Cadmium concentration ranged from 0.007 mg/L at U to 0.196 mg/L at outlet2. Mean values for different sites were statistically different, with the value at outlet2 being the highest of all others. The recommended maximum concentration of cadmium is 0.003 for human drinking water, 0.05 for livestock drinking water, and 0.01 for irrigation water. Thus, the cadmium concentration of all sample sites was above the recommended concentration of cadmium for human drinking water. Samples at outlet1 and U showed a cadmium concentration below the recommended maximum concentration of cadmium for livestock drinking water, while the remaining sample sites surpassed the allowable limit. The result showed that cadmium concentration at all sample sites except at U was above the recommended maximum concentration of cadmium for irrigation water though it was evident that the local people grew vegetables at the side of the campus using the wastewater (Figure 14). This was in agreement with the values reported by Amare et al. , where the concentrations of Co, Cd, Fe, and Mn were greater than the allowable limits.
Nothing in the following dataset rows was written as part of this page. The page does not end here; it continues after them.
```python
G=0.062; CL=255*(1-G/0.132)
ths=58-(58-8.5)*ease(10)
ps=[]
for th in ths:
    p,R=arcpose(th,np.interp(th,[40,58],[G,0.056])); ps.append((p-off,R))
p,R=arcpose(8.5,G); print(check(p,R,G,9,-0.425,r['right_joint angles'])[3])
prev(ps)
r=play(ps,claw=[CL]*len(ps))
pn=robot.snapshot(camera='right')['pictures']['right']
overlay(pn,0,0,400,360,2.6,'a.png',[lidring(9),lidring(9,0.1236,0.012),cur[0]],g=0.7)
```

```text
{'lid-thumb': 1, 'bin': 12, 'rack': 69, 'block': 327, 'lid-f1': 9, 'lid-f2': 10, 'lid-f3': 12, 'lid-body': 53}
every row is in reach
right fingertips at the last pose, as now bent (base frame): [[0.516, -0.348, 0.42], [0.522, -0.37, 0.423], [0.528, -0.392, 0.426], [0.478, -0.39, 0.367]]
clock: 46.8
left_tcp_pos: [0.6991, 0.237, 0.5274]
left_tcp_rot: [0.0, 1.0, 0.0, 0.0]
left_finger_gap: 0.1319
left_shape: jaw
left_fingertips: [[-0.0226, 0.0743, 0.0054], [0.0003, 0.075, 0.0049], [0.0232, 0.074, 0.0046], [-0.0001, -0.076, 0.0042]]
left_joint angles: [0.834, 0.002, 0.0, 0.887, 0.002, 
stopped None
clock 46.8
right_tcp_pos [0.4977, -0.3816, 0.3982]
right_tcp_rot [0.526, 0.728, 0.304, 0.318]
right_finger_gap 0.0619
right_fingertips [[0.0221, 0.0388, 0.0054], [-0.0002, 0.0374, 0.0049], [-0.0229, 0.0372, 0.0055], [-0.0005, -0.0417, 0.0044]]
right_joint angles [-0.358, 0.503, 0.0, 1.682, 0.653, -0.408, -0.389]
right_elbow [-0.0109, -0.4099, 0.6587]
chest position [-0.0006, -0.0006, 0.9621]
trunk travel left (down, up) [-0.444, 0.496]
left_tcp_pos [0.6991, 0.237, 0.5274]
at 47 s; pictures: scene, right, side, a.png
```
4. Conclusions and Recommendations
The objective of this study was to estimate the environmental pollution effects of the waste discharged from the Zenzelma campus. The results indicated that the phosphate, BOD5, ammonia, turbidity, TSS, EC, total hardness, and to some extent nitrate levels surpassed the wastewater discharge limit stated by WHO, environmental protection authority (EPA), Compulsory Ethiopian Standard (CES), and Environmental, Health, and Safety (EHS) guidelines and did not fit wastewater reuse standard for irrigation and livestock drinking. 100% of the water samples were not fit for livestock drinking as the coliform bacterium (thermotolerant indicator bacterium) count exceeded the threshold level. Copper, lead, and cadmium levels crossed the wastewater discharge limit and were not fit for irrigation and livestock drinking. Values of water quality parameters were higher on the downstream site than those at the upstream site. This indicates the pollution burden of the Zenzelma campus effluents on the local environment (Ch’imbil River). Although wastewater from this campus did not fit the wastewater reuse standard for irrigation and is unsafe for livestock drinking, the local people used the wastewater for livestock drinking and grew vegetables at the sides of the campus. Thus, it requires immediate waste management interventions and appropriate waste treatment before being released into the environment.
Although, as an academic institution, the Zenzelma campus in Bahir Dar University has the moral and ethical obligation to act responsibly towards the environment, the campus discharges massive solid and liquid wastes into the environment without any pretreatment. The local people use this wastewater for irrigation and livestock drinking. This is hazardous for both humans and animals. Therefore, we strongly recommend that the campus has to build a waste treatment plant immediately and any waste should not be discharged before proper treatment.
In Ethiopia, wastewater reuse for irrigation activity is questionable. Therefore, regulatory standard charters should be developed and producers and consumers of toxic pollutants should act accordingly.
All datasets generated and/or analyzed during the current study are incorporated within this article.
Conflicts of Interest
The authors declare that there are no conflicts of interest regarding the publication of this paper.